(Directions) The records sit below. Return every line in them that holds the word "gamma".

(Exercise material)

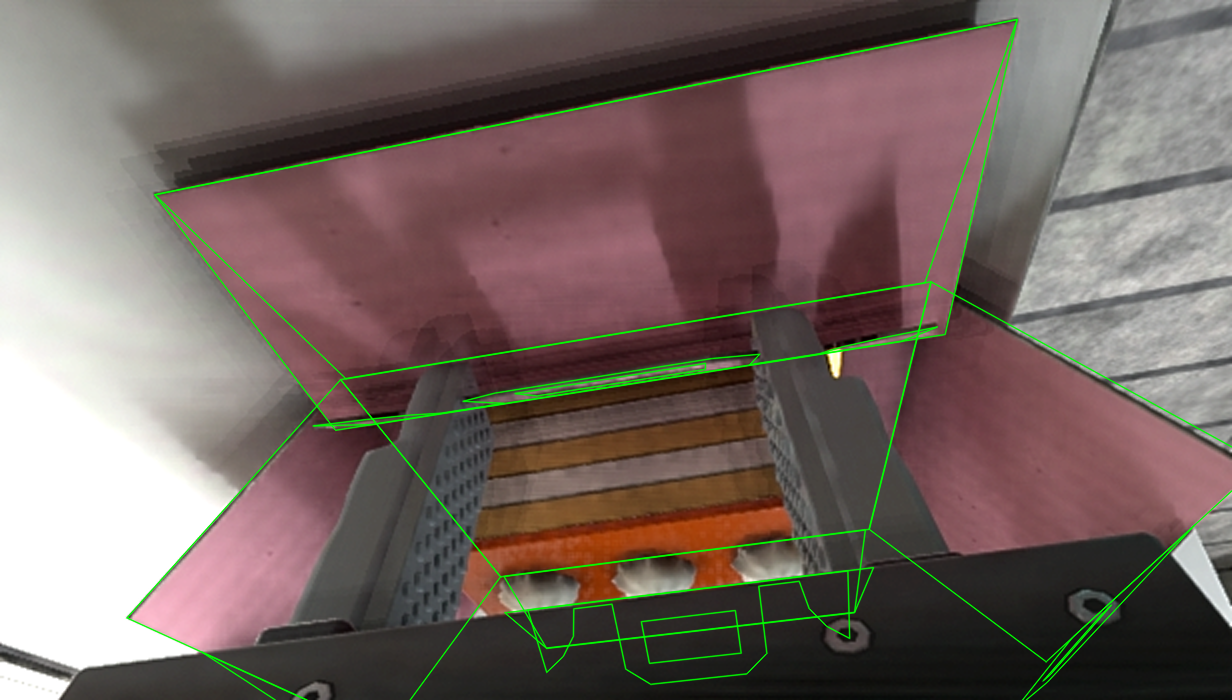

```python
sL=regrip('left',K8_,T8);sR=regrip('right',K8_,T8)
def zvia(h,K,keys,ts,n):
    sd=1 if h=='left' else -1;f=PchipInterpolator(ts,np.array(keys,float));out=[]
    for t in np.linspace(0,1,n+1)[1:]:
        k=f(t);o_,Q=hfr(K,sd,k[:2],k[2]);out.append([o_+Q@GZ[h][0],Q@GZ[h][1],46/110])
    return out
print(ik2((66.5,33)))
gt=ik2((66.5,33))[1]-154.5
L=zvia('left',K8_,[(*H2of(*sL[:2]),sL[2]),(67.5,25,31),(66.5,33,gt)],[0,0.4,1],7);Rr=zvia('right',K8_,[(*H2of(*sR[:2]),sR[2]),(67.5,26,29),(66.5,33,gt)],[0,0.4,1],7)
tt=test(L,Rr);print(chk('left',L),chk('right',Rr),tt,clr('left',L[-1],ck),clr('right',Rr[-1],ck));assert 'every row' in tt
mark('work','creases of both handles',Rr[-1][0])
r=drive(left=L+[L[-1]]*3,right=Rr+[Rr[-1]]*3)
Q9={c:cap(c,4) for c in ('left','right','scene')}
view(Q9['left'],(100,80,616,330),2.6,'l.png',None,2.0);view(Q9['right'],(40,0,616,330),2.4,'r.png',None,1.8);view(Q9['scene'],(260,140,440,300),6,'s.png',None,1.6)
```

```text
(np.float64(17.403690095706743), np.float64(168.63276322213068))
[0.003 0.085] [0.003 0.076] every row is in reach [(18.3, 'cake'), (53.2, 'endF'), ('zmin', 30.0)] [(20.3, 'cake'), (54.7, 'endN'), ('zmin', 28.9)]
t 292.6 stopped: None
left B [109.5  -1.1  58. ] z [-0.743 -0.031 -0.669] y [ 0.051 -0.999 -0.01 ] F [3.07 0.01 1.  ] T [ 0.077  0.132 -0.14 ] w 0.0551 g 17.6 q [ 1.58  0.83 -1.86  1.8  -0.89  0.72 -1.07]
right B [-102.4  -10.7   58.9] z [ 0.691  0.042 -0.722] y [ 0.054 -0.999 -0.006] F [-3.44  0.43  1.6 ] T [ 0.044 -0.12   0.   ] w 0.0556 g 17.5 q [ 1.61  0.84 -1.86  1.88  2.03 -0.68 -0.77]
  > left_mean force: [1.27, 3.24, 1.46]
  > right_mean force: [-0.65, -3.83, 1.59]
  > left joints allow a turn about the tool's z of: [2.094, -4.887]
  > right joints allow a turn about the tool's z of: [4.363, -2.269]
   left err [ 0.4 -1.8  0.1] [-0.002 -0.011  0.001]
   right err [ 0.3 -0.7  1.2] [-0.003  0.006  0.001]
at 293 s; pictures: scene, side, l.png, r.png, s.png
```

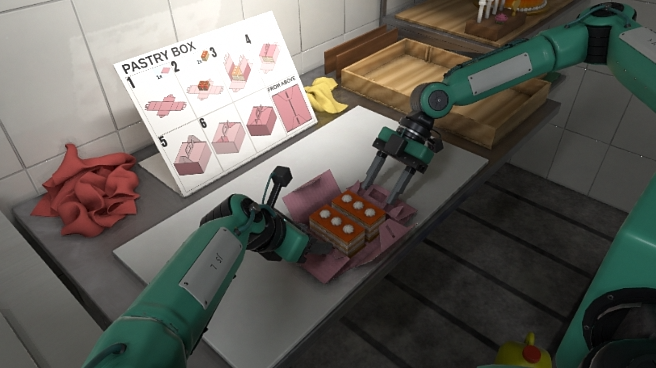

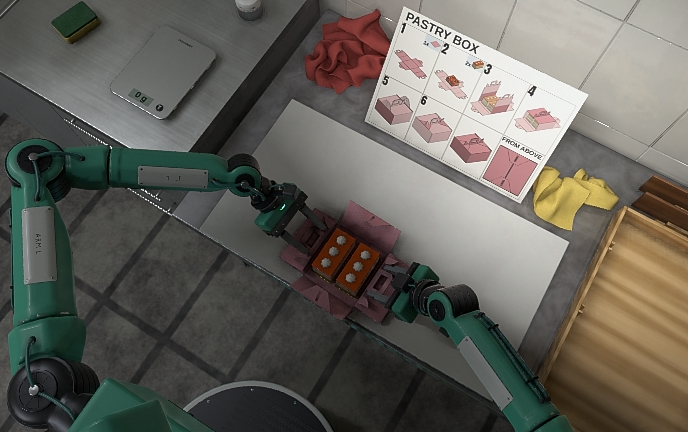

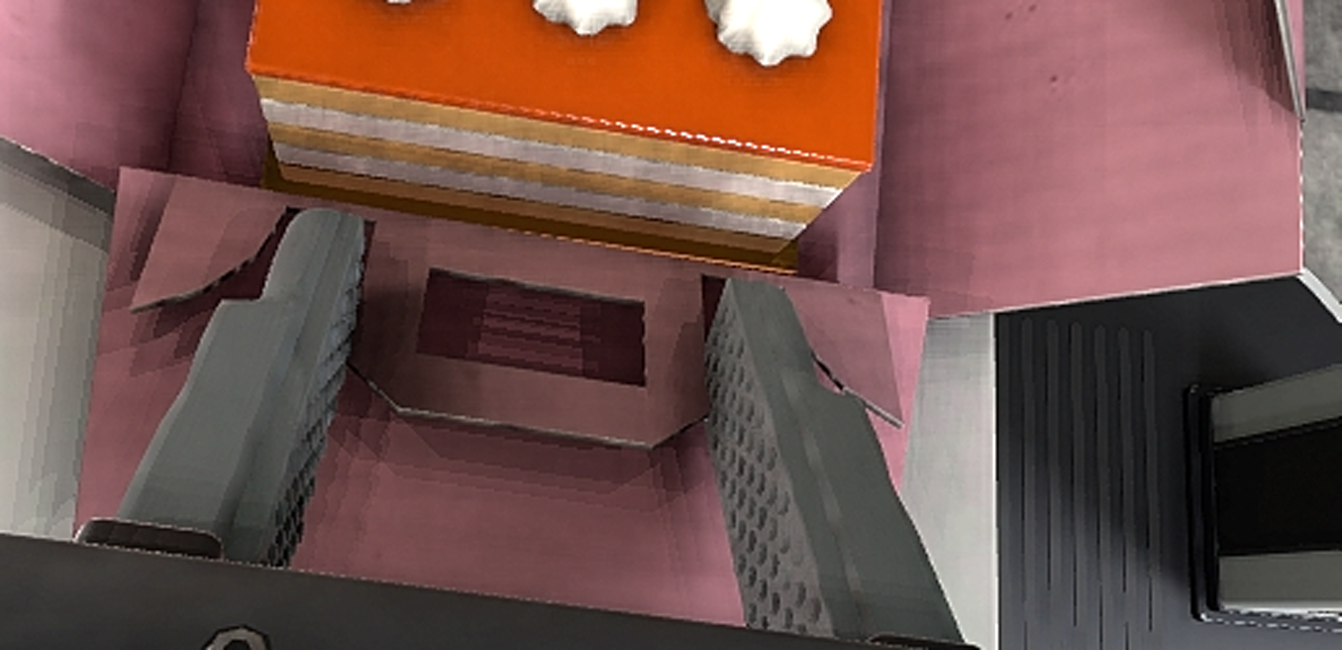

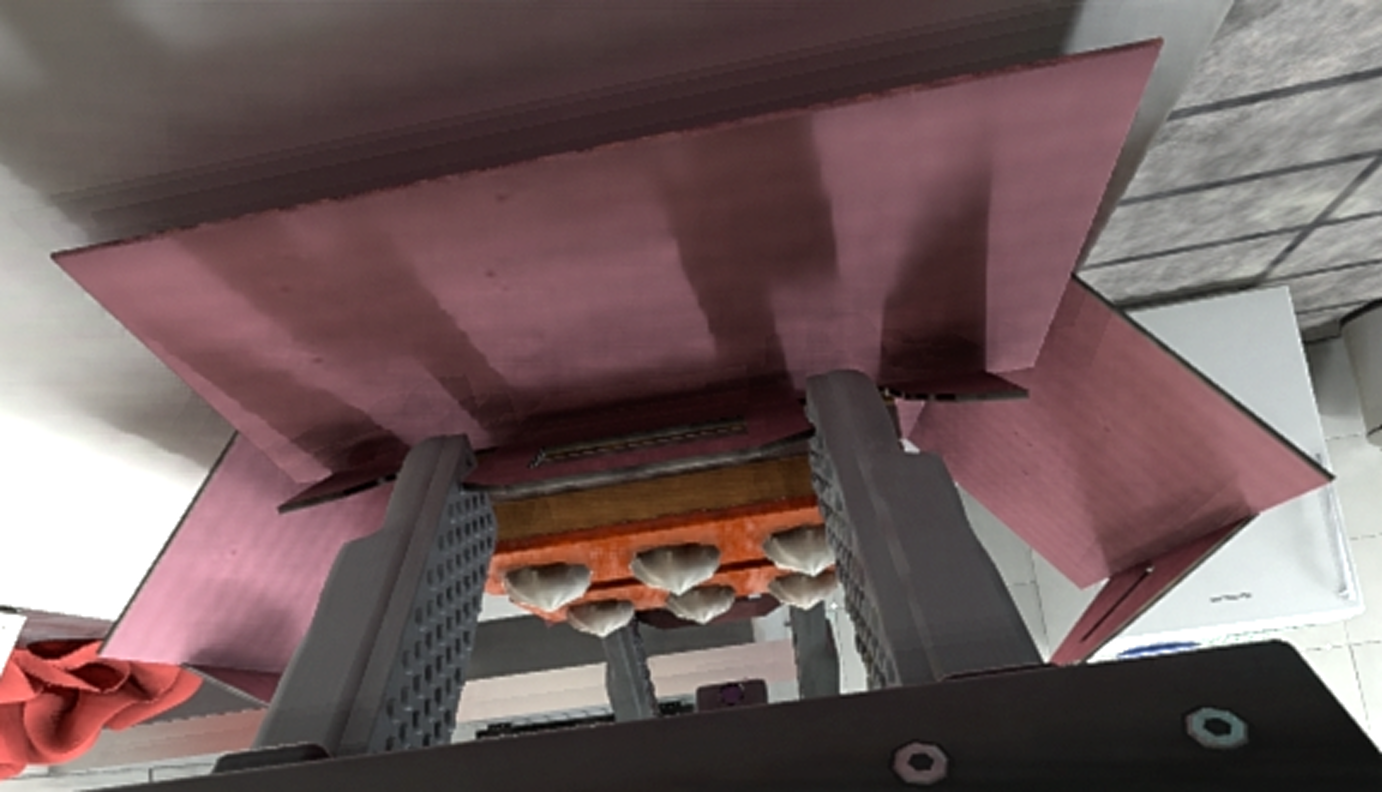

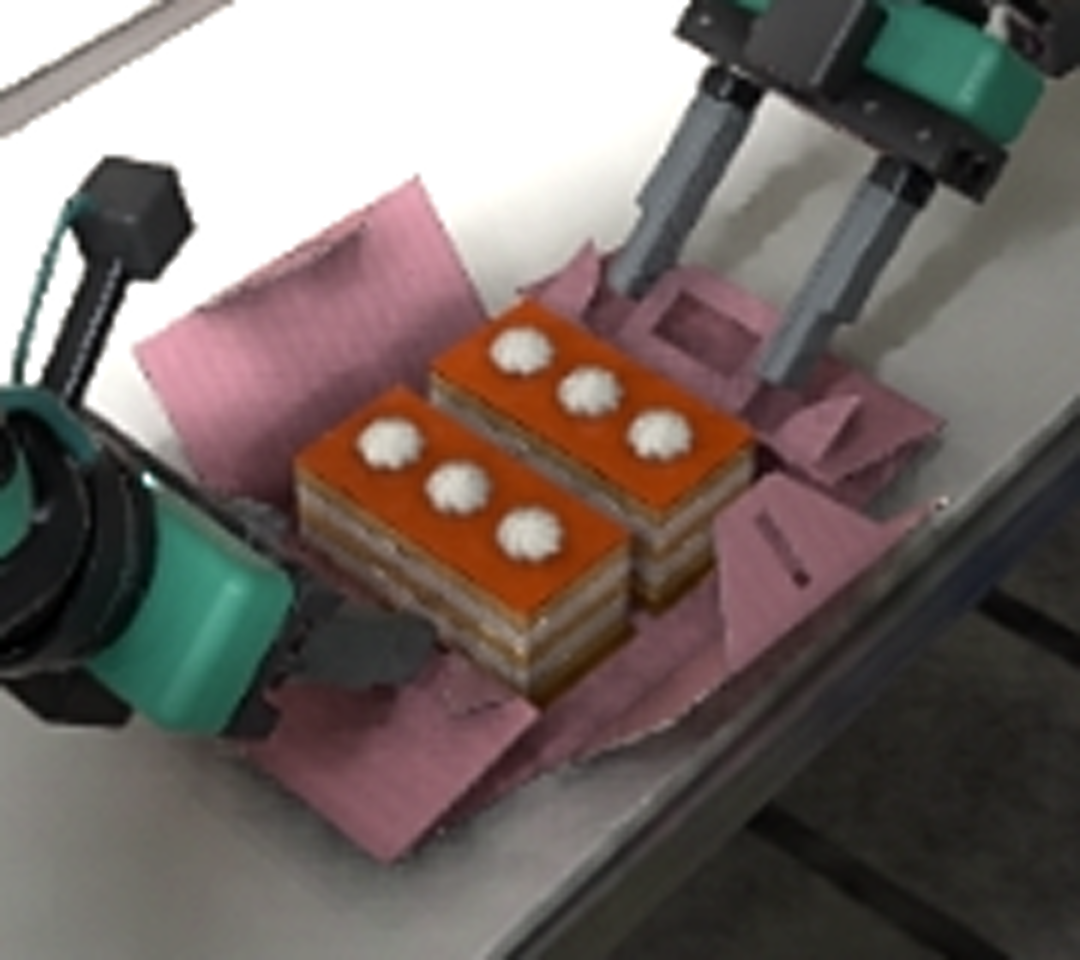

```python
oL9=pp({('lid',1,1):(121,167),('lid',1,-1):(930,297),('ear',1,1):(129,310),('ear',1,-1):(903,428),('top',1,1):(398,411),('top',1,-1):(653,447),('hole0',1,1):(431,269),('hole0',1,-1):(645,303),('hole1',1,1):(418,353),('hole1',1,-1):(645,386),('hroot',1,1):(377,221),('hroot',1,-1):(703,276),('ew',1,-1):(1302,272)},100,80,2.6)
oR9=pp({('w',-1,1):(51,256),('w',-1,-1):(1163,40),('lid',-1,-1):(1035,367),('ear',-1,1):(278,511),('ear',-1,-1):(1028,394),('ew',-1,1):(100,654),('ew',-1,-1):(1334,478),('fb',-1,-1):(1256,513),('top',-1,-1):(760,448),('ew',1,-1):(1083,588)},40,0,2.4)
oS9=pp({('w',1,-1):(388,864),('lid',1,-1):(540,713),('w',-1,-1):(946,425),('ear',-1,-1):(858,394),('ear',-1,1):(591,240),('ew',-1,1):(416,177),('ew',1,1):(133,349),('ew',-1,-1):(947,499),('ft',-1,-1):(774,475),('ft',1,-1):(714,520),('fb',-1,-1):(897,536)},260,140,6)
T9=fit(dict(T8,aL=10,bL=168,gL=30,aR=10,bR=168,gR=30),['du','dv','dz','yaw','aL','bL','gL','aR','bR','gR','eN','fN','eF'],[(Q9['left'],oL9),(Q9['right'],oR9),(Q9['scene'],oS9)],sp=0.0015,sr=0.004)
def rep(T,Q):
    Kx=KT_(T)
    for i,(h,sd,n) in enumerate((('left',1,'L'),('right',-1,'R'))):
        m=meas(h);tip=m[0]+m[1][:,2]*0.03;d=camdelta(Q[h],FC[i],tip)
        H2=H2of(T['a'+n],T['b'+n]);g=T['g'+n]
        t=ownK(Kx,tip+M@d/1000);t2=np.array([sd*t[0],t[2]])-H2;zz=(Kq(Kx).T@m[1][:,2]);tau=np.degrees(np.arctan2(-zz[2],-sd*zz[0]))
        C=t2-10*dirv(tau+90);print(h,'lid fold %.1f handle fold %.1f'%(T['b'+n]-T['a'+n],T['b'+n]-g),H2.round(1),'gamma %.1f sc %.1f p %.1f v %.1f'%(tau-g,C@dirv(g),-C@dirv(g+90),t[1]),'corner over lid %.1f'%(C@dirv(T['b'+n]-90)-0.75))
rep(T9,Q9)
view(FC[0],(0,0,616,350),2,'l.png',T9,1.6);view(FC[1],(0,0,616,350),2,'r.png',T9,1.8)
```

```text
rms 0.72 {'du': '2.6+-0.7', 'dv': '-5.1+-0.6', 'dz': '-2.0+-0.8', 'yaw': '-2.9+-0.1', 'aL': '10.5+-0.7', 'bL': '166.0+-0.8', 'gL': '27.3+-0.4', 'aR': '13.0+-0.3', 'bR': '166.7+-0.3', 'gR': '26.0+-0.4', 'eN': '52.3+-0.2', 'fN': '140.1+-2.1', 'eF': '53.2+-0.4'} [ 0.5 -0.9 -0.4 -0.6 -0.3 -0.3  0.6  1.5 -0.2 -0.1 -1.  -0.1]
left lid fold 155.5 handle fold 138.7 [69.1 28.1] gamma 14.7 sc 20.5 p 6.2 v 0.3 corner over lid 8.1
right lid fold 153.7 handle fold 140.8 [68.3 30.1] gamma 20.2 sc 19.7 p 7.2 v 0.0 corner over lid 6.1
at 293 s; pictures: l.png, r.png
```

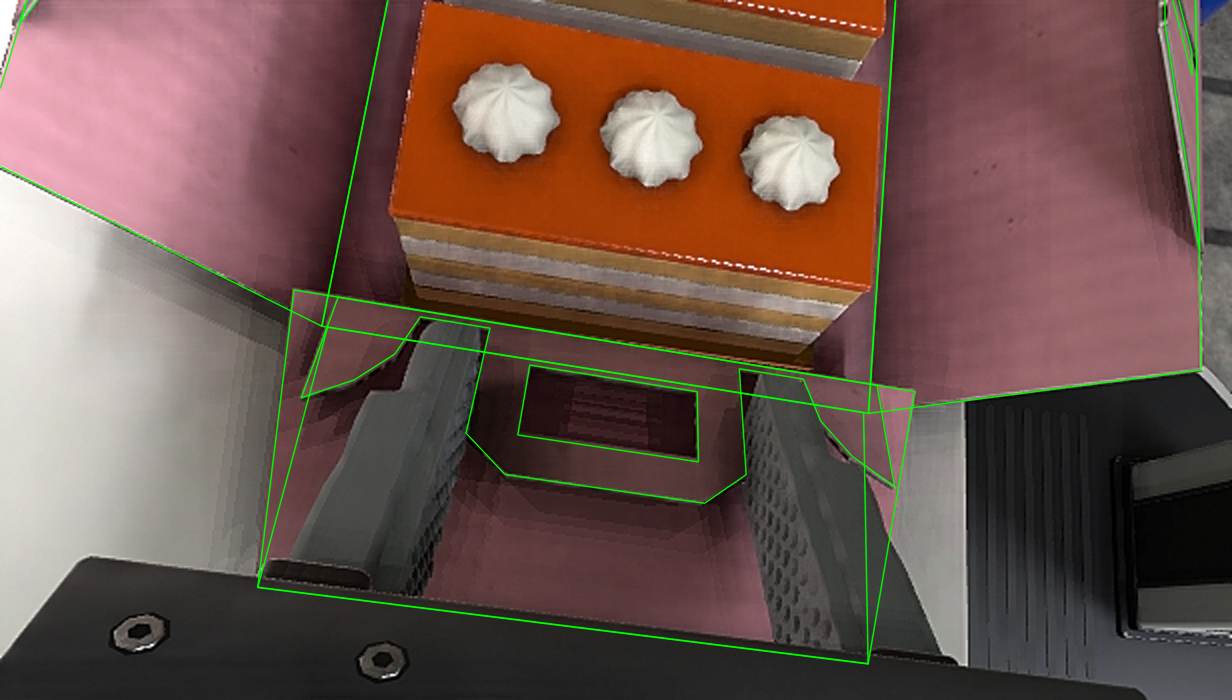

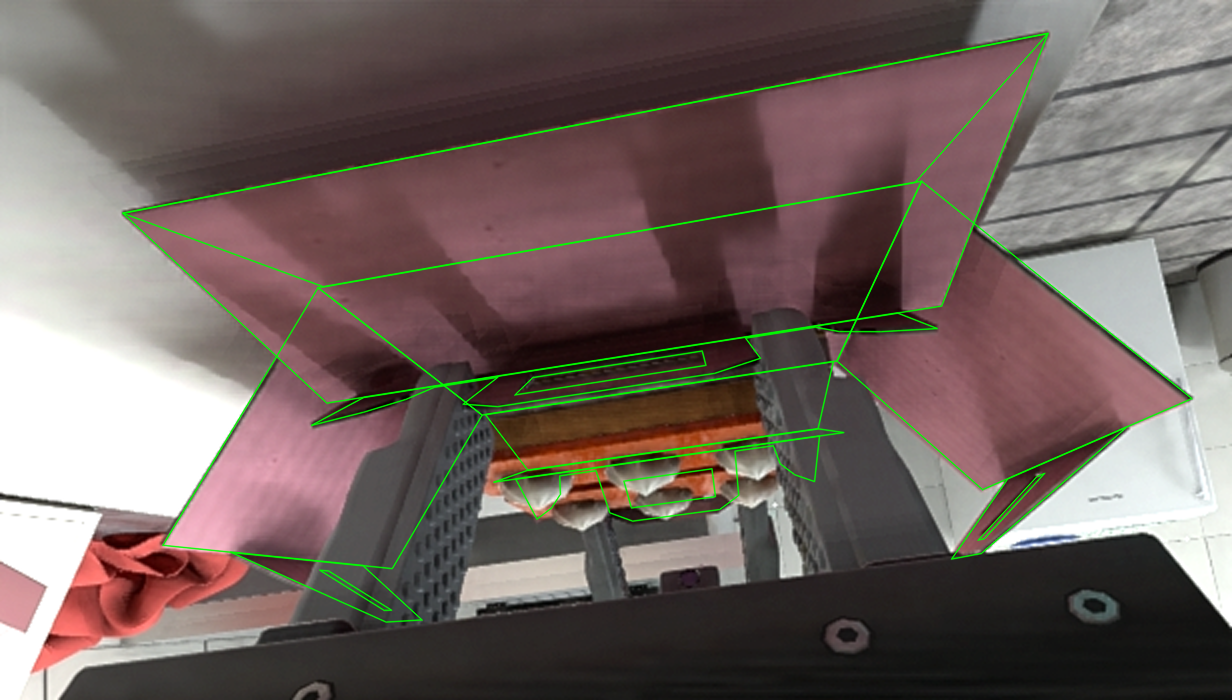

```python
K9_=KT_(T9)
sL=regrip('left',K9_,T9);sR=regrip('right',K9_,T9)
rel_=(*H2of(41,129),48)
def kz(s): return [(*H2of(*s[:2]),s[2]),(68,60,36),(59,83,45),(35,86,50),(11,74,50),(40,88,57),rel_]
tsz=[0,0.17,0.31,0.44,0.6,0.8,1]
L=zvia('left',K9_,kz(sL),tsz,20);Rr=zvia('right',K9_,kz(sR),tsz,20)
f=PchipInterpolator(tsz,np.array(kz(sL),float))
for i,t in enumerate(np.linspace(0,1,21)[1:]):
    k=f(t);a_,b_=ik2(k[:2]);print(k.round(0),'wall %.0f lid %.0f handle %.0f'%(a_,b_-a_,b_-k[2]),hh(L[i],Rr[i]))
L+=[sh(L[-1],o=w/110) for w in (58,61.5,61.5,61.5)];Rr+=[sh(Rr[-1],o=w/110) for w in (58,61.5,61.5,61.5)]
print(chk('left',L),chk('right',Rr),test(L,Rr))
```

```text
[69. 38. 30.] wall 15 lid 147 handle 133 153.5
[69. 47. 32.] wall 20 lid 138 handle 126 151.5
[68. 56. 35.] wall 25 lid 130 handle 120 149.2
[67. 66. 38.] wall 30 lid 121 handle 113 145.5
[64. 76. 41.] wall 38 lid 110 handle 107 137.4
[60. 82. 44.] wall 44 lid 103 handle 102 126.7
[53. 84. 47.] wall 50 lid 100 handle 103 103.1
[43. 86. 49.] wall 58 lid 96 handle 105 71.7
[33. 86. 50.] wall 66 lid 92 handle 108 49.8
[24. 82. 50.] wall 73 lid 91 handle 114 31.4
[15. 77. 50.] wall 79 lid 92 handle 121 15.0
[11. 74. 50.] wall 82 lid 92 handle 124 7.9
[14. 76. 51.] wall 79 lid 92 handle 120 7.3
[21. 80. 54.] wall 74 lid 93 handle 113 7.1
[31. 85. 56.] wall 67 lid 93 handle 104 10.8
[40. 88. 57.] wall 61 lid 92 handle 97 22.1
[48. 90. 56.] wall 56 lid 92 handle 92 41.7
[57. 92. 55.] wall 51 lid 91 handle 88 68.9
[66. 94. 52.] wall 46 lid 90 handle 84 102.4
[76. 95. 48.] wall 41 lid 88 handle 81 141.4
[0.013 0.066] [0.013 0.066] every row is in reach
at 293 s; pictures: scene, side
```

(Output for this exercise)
        C=t2-10*dirv(tau+90);print(h,'lid fold %.1f handle fold %.1f'%(T['b'+n]-T['a'+n],T['b'+n]-g),H2.round(1),'gamma %.1f sc %.1f p %.1f v %.1f'%(tau-g,C@dirv(g),-C@dirv(g+90),t[1]),'corner over lid %.1f'%(C@dirv(T['b'+n]-90)-0.75))
left lid fold 155.5 handle fold 138.7 [69.1 28.1] gamma 14.7 sc 20.5 p 6.2 v 0.3 corner over lid 8.1
right lid fold 153.7 handle fold 140.8 [68.3 30.1] gamma 20.2 sc 19.7 p 7.2 v 0.0 corner over lid 6.1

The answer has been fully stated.